Copy of Voice emotion control

Add emotion, reactions, and delivery direction to your generated speech. How you write your prompt directly controls how the voice performs.

Morphic supports two speech models — ElevenLabs and MiniMax. Each uses a different syntax for emotion control. Select your model, then write your prompt using the format below.

ElevenLabs

ElevenLabs uses bracket tags written directly in your prompt. Wrap any emotion, reaction, or direction in square brackets and the model will interpret it as a performance cue — not spoken text.

How it works

[tag] Your dialogue text here.

Tags affect everything after them until a new tag appears. You can combine multiple tags and place them anywhere in your text.

[excited] We just hit a million users!
[whispers][tense] Don't let them hear you.
[tired] I've been working for 14 hours straight. [sigh] I can't even feel my hands anymore.

You can use any tag

ElevenLabs is open-ended. There is no fixed list — write any emotion or direction inside brackets and the model will try to interpret it. Tags like [jealous], [romantic], [awkward], [suspicious tone], or [continues after a beat] all work.

The tags below are commonly used and reliably effective, but you're not limited to them.

Emotions

[excited] · [happy] · [cheerfully] · [sad] · [sorrowful] · [angry] · [nervous] · [frustrated] · [calm] · [tired] · [curious] · [sarcastic] · [playful] · [mischievously] · [deadpan] · [flatly]

Nuance: [hesitant] · [relieved] · [tense] · [warm] · [resigned tone] · [stammers] · [regretful] · [sympathetic] · [reassuring] · [professional] · [questioning]

Reactions

Non-verbal sounds that add realism.

[laughs] · [giggles] · [sigh] · [gasps] · [gulps] · [crying] · [clears throat] · [light chuckle]

Delivery

[whispers] · [shouts] · [quietly] · [loudly] · [rushed] · [drawn out] · [dramatic tone]

Accents

Switch accents without changing voice.

[American accent] · [British accent] · [French accent] · [Southern US accent] · [strong Russian accent] · [strong X accent]

Characters

[pirate voice] · [old man voice] · [robot voice]

Multi-character dialogue

[interrupting] · [overlapping]

Pauses

ElevenLabs does not support explicit pause durations. Pause length is inferred from context, tags, and punctuation:

Write this
Effect

[pause]

Dramatic silence (model decides length)

...

Hesitant trailing pause

Short, sharp pause

ALL CAPS

Emphasis on the word

New paragraph

Clear pause + intonation reset

Tips

  • Tags work best when they match the text. "No... please [crying] don't go." works better than adding [crying] to neutral text.

  • Combine tags: [whispers][tense] or [hesitant][nervous].

  • The voice you choose matters — a calm voice won't shout well, and a hyped voice won't whisper well.

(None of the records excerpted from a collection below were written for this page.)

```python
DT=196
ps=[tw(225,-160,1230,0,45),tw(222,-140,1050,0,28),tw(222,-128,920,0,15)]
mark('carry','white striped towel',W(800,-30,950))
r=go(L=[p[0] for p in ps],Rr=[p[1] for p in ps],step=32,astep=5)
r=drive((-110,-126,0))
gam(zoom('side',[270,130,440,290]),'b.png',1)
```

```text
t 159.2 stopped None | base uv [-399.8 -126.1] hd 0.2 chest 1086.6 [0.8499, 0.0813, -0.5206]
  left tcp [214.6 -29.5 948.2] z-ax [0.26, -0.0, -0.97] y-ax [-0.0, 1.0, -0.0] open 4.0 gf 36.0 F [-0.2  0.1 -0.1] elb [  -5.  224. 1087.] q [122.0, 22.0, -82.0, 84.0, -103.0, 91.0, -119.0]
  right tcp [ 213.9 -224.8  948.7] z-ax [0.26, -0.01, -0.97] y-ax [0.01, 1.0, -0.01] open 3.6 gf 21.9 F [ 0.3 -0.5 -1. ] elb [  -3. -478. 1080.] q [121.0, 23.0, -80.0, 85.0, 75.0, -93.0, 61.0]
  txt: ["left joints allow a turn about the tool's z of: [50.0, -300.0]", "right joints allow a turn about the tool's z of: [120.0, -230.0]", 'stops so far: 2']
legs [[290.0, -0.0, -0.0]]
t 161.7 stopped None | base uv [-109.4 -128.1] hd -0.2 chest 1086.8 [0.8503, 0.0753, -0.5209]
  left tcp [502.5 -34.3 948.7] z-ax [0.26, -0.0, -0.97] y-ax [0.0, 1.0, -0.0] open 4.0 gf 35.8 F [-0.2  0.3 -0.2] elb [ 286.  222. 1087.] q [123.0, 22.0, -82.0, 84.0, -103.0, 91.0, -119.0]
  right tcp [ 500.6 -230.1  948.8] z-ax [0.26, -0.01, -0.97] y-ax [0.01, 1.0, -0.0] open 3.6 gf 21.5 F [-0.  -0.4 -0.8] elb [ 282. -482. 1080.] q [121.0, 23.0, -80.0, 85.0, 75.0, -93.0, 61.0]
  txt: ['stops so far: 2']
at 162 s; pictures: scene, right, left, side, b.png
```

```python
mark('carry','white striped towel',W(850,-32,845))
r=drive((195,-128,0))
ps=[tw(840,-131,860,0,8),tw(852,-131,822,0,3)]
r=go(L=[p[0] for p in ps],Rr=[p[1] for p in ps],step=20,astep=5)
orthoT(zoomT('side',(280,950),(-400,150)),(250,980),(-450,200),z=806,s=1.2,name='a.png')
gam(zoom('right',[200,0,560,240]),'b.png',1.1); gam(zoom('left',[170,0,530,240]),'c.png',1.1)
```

  • Use Creative or Natural stability for best tag responsiveness. Robust is more consistent but less expressive.

  • Prompts under ~250 characters may produce inconsistent results. Longer is better.

MiniMax

MiniMax uses parenthetical sound tags in your prompt and a separate emotion selector in Morphic's UI.

Emotion

Select the emotion from the dropdown when generating. This sets the overall tone of the entire output.

Emotion
Effect

Auto

Model reads the text and picks the best emotion (default)

Happy

Upbeat, positive

Sad

Downcast, melancholic

Angry

Forceful, aggressive

Fearful

Anxious, scared

Disgusted

Repulsed, averse

Surprised

Startled, astonished

Calm

Relaxed, serene

Fluent

Clean, broadcast-style — ideal for news or technical narration

Neutral

No emotional bias

Sound tags

Add non-verbal sounds directly in your prompt using parentheses. These are preset only — only the tags listed below are supported.

Tag
Tag
Tag

(laughs)

(chuckle)

(coughs)

(clear-throat)

(groans)

(breath)

(pant)

(inhale)

(exhale)

(gasps)

(sniffs)

(sighs)

(snorts)

(burps)

(lip-smacking)

(humming)

(hissing)

(emm)

(whistles)

(sneezes)

(crying)

(applause)

(yawns)

Unlike ElevenLabs, you cannot invent custom tags. Writing (nervous) or (jealous) won't work — the model will speak them as text. Use the emotion selector for emotional tone.

Pauses

Insert timed silences using <#x#> where x is seconds (0.01–99.99).

Tips

  • Use sound tags sparingly — too many can sound unnatural.

  • Set emotion to Auto for most cases. Override manually when you need consistent tone across long text.

  • Punctuation matters — commas and periods guide the model's pacing and intonation.